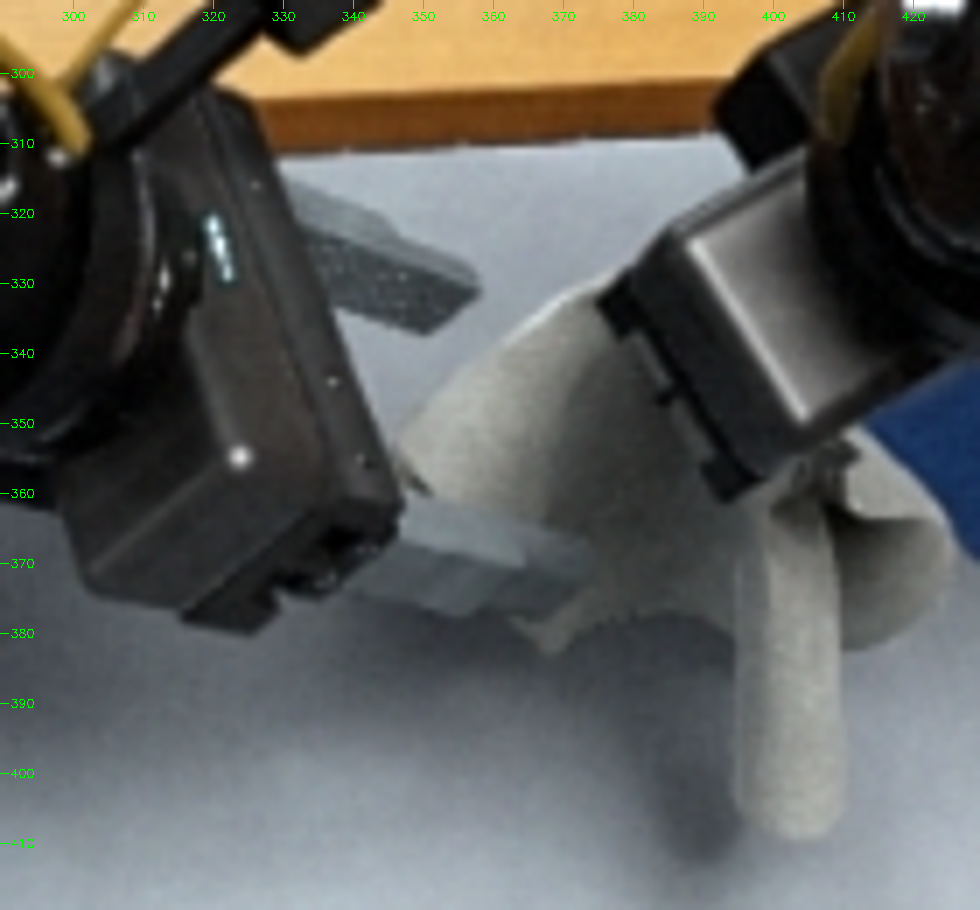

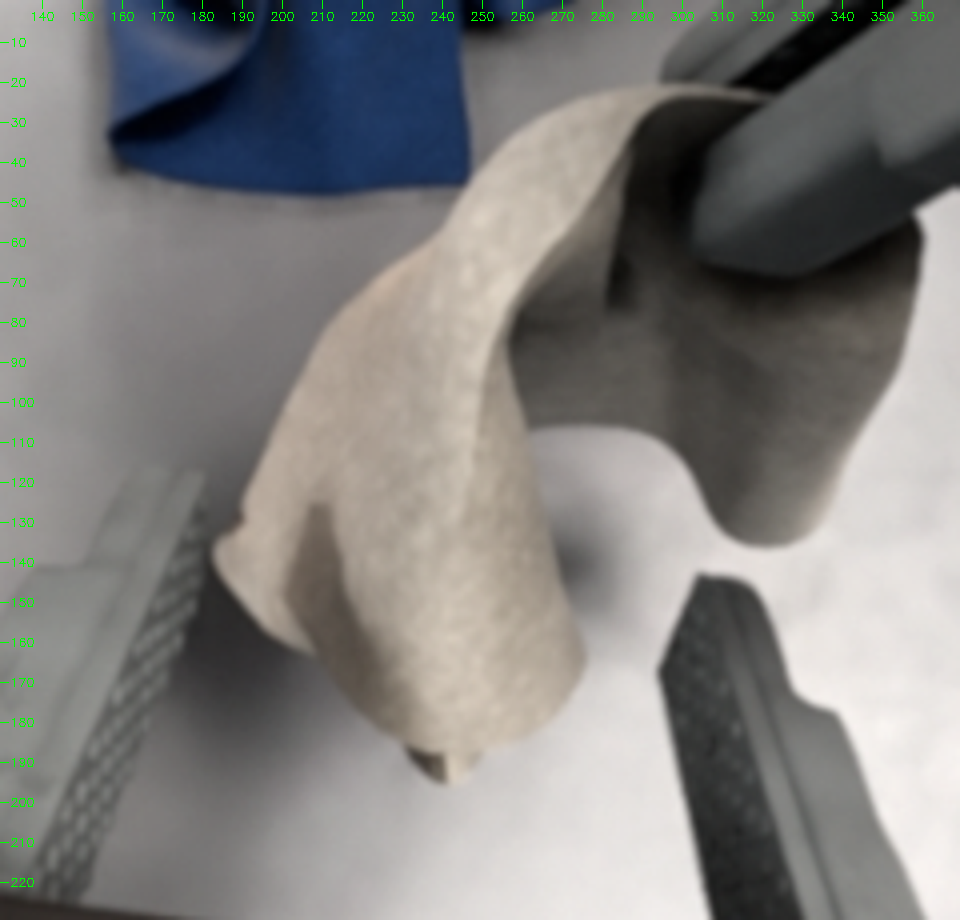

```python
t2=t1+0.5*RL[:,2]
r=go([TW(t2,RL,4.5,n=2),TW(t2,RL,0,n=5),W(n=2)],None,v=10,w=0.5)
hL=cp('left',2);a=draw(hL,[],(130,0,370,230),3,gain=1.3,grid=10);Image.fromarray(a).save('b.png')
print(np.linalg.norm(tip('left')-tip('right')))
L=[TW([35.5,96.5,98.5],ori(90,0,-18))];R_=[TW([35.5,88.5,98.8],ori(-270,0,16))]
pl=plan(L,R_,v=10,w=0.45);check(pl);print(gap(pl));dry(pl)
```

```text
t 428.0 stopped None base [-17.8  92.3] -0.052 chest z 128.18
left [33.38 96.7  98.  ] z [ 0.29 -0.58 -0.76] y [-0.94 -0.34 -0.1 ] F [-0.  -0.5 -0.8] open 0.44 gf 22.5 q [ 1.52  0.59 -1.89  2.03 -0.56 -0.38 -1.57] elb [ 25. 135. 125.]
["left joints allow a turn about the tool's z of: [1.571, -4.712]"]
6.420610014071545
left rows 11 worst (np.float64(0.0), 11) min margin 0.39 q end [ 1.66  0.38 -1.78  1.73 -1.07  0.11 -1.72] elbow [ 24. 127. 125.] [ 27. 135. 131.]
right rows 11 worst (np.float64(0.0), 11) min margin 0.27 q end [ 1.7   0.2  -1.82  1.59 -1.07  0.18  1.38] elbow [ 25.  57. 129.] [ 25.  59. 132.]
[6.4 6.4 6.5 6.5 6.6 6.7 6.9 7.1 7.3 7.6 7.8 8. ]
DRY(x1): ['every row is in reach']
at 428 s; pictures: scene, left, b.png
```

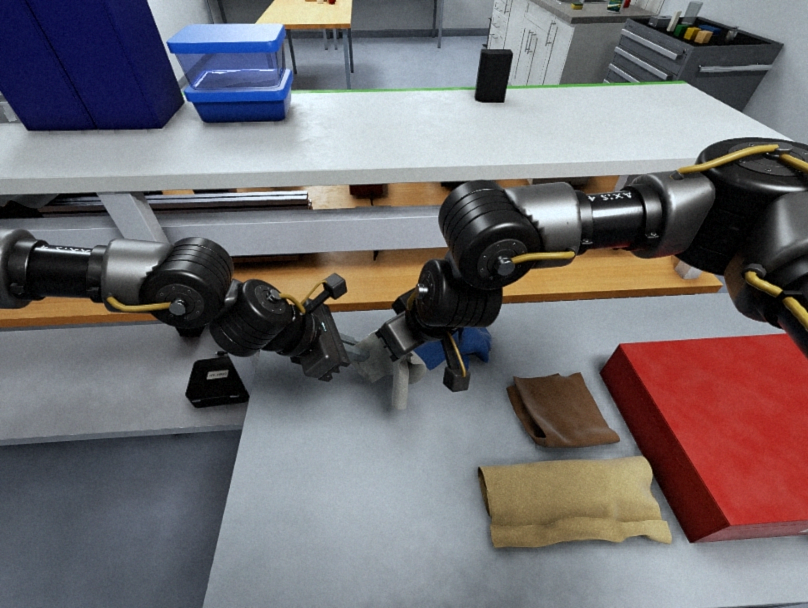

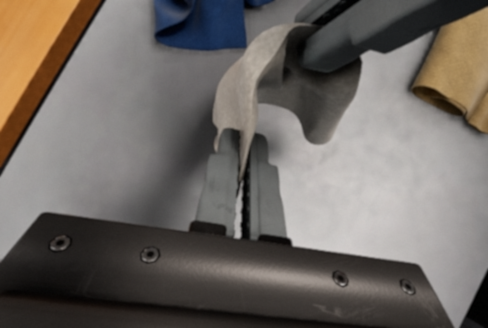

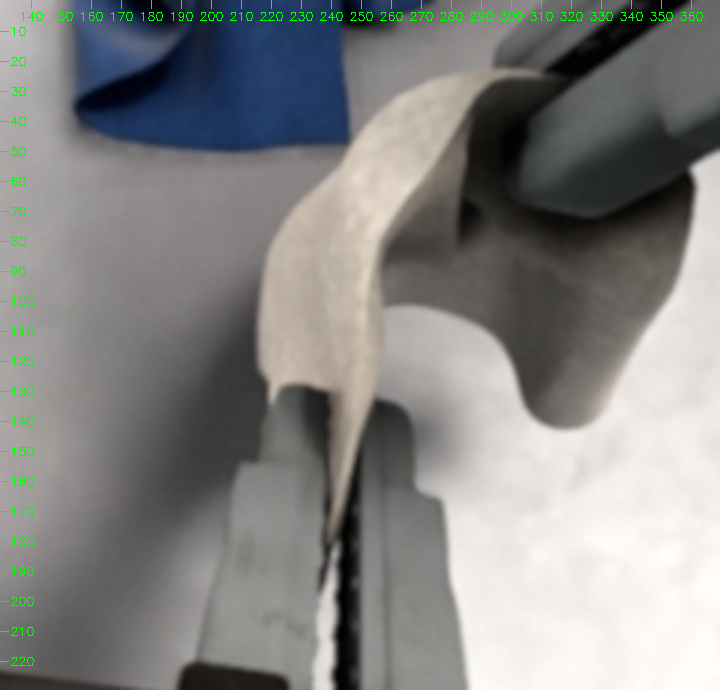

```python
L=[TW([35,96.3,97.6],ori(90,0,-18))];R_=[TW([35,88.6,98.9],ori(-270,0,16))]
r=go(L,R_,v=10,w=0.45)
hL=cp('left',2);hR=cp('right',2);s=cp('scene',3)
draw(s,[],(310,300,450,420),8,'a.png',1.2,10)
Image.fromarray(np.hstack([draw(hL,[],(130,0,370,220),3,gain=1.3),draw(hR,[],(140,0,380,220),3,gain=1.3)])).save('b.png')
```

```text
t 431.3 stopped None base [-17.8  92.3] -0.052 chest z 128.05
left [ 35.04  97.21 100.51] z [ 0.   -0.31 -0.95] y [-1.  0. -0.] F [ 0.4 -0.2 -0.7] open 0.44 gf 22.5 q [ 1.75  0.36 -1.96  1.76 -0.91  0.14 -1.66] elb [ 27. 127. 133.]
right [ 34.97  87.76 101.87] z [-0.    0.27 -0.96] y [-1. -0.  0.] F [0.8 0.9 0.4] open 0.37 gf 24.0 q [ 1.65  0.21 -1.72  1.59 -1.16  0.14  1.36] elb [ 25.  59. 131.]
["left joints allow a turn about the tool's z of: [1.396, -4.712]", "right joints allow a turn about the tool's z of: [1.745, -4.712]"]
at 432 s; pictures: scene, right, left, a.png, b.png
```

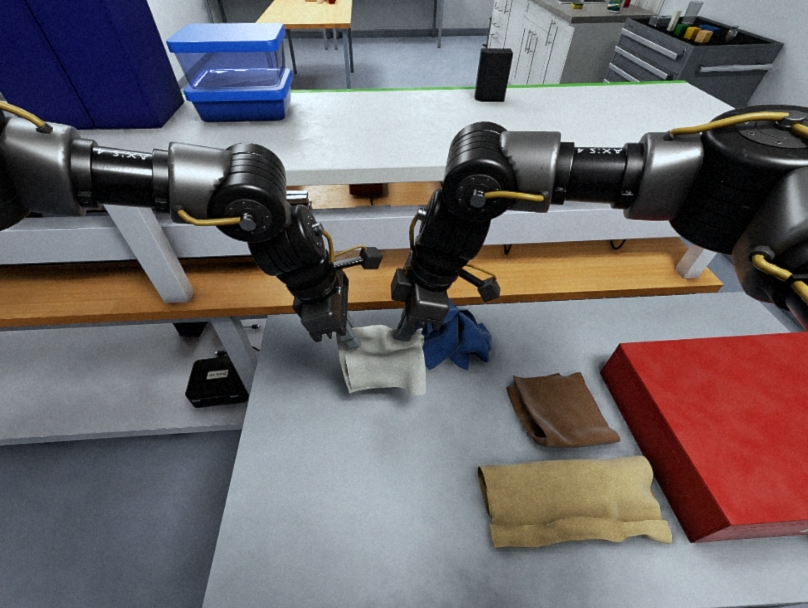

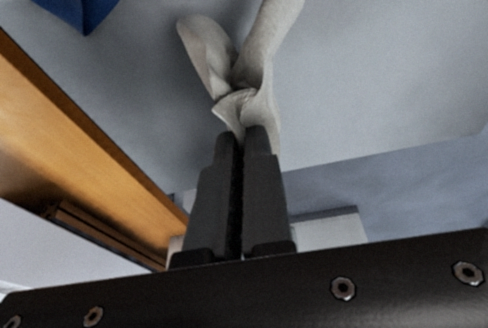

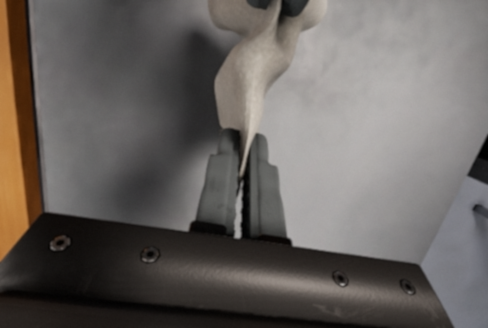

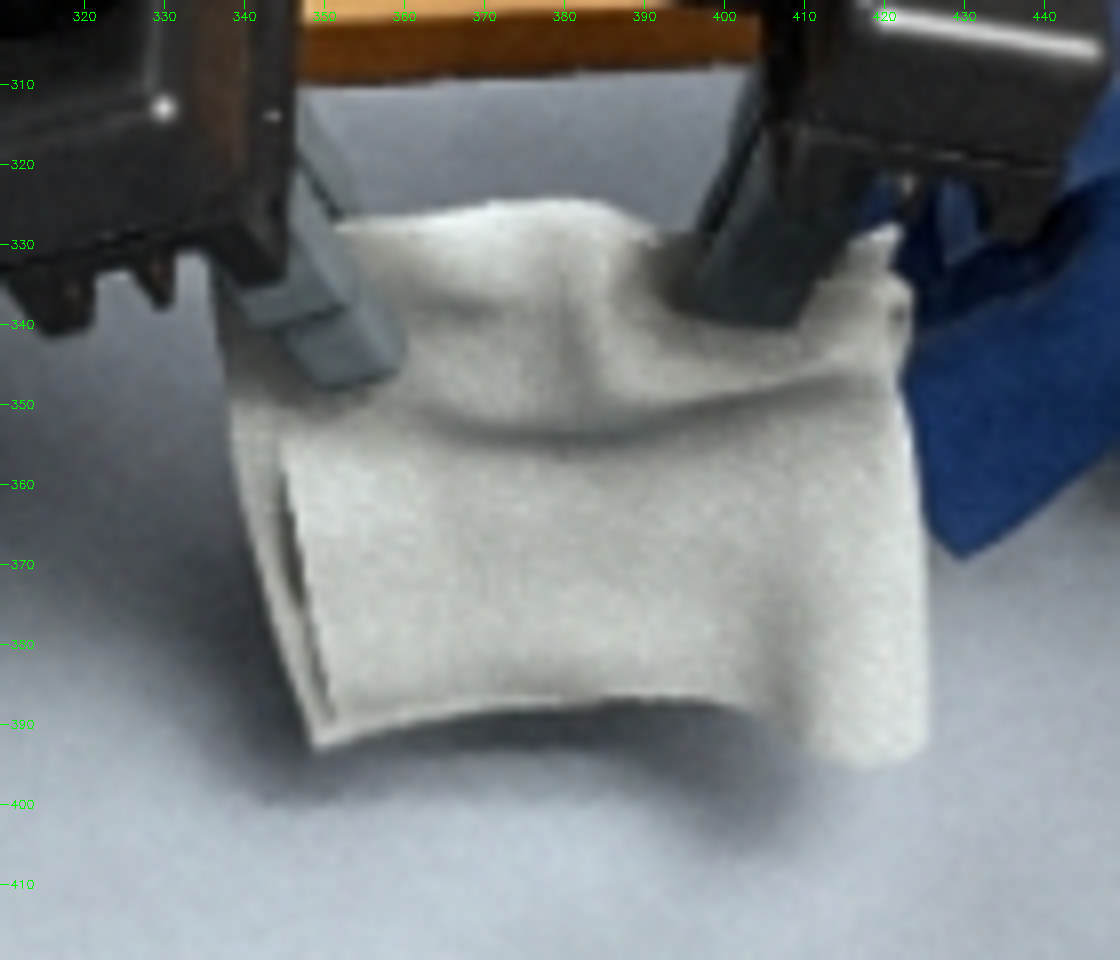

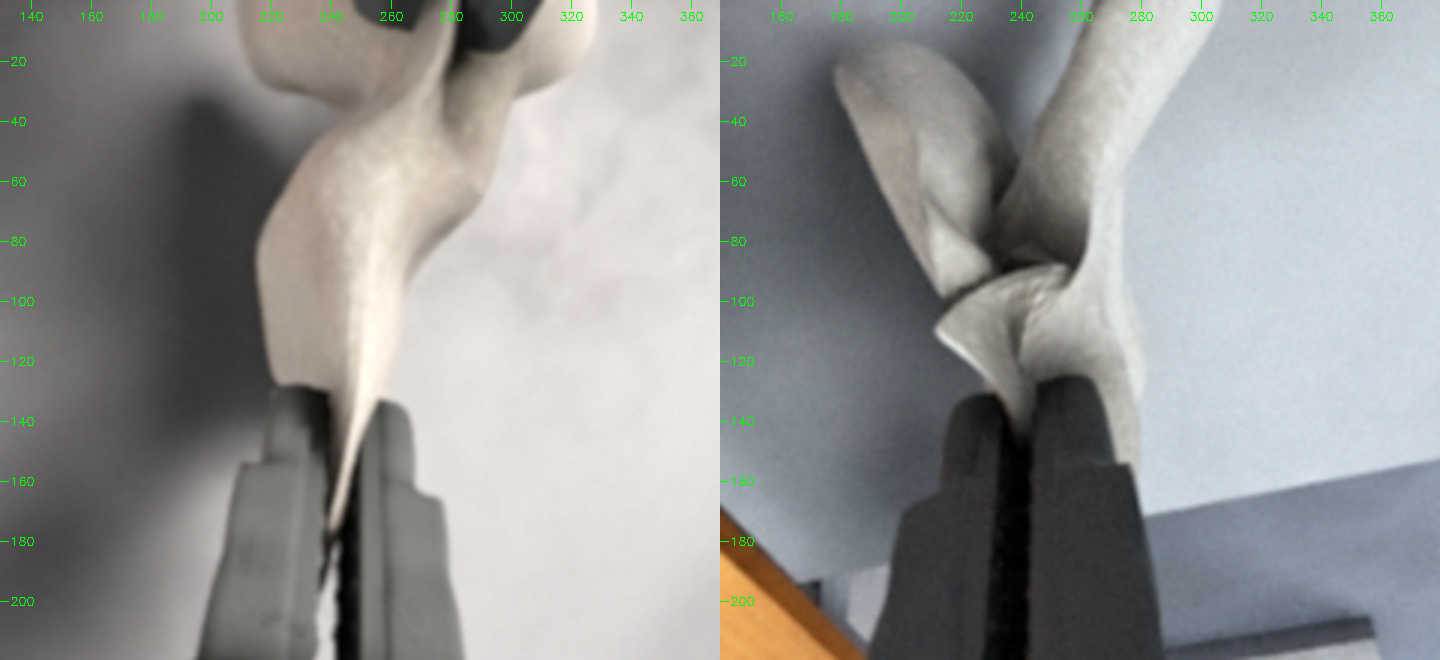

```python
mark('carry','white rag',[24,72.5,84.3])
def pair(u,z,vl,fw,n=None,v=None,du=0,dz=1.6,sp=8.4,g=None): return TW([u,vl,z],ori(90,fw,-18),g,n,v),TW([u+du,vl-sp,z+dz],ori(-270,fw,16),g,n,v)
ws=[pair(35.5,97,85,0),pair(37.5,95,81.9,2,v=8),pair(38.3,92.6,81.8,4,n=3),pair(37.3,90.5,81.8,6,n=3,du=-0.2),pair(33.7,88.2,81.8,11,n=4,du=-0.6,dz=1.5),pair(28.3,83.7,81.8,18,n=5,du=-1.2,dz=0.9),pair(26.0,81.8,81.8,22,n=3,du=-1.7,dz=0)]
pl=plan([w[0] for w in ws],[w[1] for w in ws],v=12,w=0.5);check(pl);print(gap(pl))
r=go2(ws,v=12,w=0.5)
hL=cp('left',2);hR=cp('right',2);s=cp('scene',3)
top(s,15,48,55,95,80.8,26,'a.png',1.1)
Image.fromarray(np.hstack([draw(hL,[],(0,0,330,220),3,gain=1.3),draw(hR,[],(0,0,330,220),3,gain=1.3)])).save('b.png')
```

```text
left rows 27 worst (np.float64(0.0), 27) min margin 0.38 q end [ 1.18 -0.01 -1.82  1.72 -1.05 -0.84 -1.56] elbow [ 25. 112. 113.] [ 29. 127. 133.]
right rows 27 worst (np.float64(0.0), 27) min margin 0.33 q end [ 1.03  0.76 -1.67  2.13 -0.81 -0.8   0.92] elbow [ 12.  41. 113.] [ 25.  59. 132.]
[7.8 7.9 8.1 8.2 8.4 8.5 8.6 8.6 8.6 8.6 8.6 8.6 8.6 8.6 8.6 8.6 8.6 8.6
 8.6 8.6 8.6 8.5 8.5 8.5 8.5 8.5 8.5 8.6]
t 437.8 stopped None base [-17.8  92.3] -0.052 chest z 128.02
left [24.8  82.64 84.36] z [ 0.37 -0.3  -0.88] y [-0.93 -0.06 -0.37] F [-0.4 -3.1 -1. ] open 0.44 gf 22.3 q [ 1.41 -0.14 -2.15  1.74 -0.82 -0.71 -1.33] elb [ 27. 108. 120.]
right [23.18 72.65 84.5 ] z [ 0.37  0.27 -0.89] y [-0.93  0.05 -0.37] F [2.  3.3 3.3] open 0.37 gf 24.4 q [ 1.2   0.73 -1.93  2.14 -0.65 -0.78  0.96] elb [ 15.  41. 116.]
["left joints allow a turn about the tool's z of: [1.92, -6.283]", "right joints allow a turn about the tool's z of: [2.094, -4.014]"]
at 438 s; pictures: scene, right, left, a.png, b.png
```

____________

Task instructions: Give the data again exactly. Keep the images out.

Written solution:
```python
t2=t1+0.5*RL[:,2]
r=go([TW(t2,RL,4.5,n=2),TW(t2,RL,0,n=5),W(n=2)],None,v=10,w=0.5)
hL=cp('left',2);a=draw(hL,[],(130,0,370,230),3,gain=1.3,grid=10);Image.fromarray(a).save('b.png')
print(np.linalg.norm(tip('left')-tip('right')))
L=[TW([35.5,96.5,98.5],ori(90,0,-18))];R_=[TW([35.5,88.5,98.8],ori(-270,0,16))]
pl=plan(L,R_,v=10,w=0.45);check(pl);print(gap(pl));dry(pl)
```

```text
t 428.0 stopped None base [-17.8  92.3] -0.052 chest z 128.18
left [33.38 96.7  98.  ] z [ 0.29 -0.58 -0.76] y [-0.94 -0.34 -0.1 ] F [-0.  -0.5 -0.8] open 0.44 gf 22.5 q [ 1.52  0.59 -1.89  2.03 -0.56 -0.38 -1.57] elb [ 25. 135. 125.]
["left joints allow a turn about the tool's z of: [1.571, -4.712]"]
6.420610014071545
left rows 11 worst (np.float64(0.0), 11) min margin 0.39 q end [ 1.66  0.38 -1.78  1.73 -1.07  0.11 -1.72] elbow [ 24. 127. 125.] [ 27. 135. 131.]
right rows 11 worst (np.float64(0.0), 11) min margin 0.27 q end [ 1.7   0.2  -1.82  1.59 -1.07  0.18  1.38] elbow [ 25.  57. 129.] [ 25.  59. 132.]
[6.4 6.4 6.5 6.5 6.6 6.7 6.9 7.1 7.3 7.6 7.8 8. ]
DRY(x1): ['every row is in reach']
at 428 s; pictures: scene, left, b.png
```




```python
L=[TW([35,96.3,97.6],ori(90,0,-18))];R_=[TW([35,88.6,98.9],ori(-270,0,16))]
r=go(L,R_,v=10,w=0.45)
hL=cp('left',2);hR=cp('right',2);s=cp('scene',3)
draw(s,[],(310,300,450,420),8,'a.png',1.2,10)
Image.fromarray(np.hstack([draw(hL,[],(130,0,370,220),3,gain=1.3),draw(hR,[],(140,0,380,220),3,gain=1.3)])).save('b.png')
```

```text
t 431.3 stopped None base [-17.8  92.3] -0.052 chest z 128.05
left [ 35.04  97.21 100.51] z [ 0.   -0.31 -0.95] y [-1.  0. -0.] F [ 0.4 -0.2 -0.7] open 0.44 gf 22.5 q [ 1.75  0.36 -1.96  1.76 -0.91  0.14 -1.66] elb [ 27. 127. 133.]
right [ 34.97  87.76 101.87] z [-0.    0.27 -0.96] y [-1. -0.  0.] F [0.8 0.9 0.4] open 0.37 gf 24.0 q [ 1.65  0.21 -1.72  1.59 -1.16  0.14  1.36] elb [ 25.  59. 131.]
["left joints allow a turn about the tool's z of: [1.396, -4.712]", "right joints allow a turn about the tool's z of: [1.745, -4.712]"]
at 432 s; pictures: scene, right, left, a.png, b.png
```






```python
mark('carry','white rag',[24,72.5,84.3])
def pair(u,z,vl,fw,n=None,v=None,du=0,dz=1.6,sp=8.4,g=None): return TW([u,vl,z],ori(90,fw,-18),g,n,v),TW([u+du,vl-sp,z+dz],ori(-270,fw,16),g,n,v)
ws=[pair(35.5,97,85,0),pair(37.5,95,81.9,2,v=8),pair(38.3,92.6,81.8,4,n=3),pair(37.3,90.5,81.8,6,n=3,du=-0.2),pair(33.7,88.2,81.8,11,n=4,du=-0.6,dz=1.5),pair(28.3,83.7,81.8,18,n=5,du=-1.2,dz=0.9),pair(26.0,81.8,81.8,22,n=3,du=-1.7,dz=0)]
pl=plan([w[0] for w in ws],[w[1] for w in ws],v=12,w=0.5);check(pl);print(gap(pl))
r=go2(ws,v=12,w=0.5)
hL=cp('left',2);hR=cp('right',2);s=cp('scene',3)
top(s,15,48,55,95,80.8,26,'a.png',1.1)
Image.fromarray(np.hstack([draw(hL,[],(0,0,330,220),3,gain=1.3),draw(hR,[],(0,0,330,220),3,gain=1.3)])).save('b.png')
```

```text
left rows 27 worst (np.float64(0.0), 27) min margin 0.38 q end [ 1.18 -0.01 -1.82  1.72 -1.05 -0.84 -1.56] elbow [ 25. 112. 113.] [ 29. 127. 133.]
right rows 27 worst (np.float64(0.0), 27) min margin 0.33 q end [ 1.03  0.76 -1.67  2.13 -0.81 -0.8   0.92] elbow [ 12.  41. 113.] [ 25.  59. 132.]
[7.8 7.9 8.1 8.2 8.4 8.5 8.6 8.6 8.6 8.6 8.6 8.6 8.6 8.6 8.6 8.6 8.6 8.6
 8.6 8.6 8.6 8.5 8.5 8.5 8.5 8.5 8.5 8.6]
t 437.8 stopped None base [-17.8  92.3] -0.052 chest z 128.02
left [24.8  82.64 84.36] z [ 0.37 -0.3  -0.88] y [-0.93 -0.06 -0.37] F [-0.4 -3.1 -1. ] open 0.44 gf 22.3 q [ 1.41 -0.14 -2.15  1.74 -0.82 -0.71 -1.33] elb [ 27. 108. 120.]
right [23.18 72.65 84.5 ] z [ 0.37  0.27 -0.89] y [-0.93  0.05 -0.37] F [2.  3.3 3.3] open 0.37 gf 24.4 q [ 1.2   0.73 -1.93  2.14 -0.65 -0.78  0.96] elb [ 15.  41. 116.]
["left joints allow a turn about the tool's z of: [1.92, -6.283]", "right joints allow a turn about the tool's z of: [2.094, -4.014]"]
at 438 s; pictures: scene, right, left, a.png, b.png
```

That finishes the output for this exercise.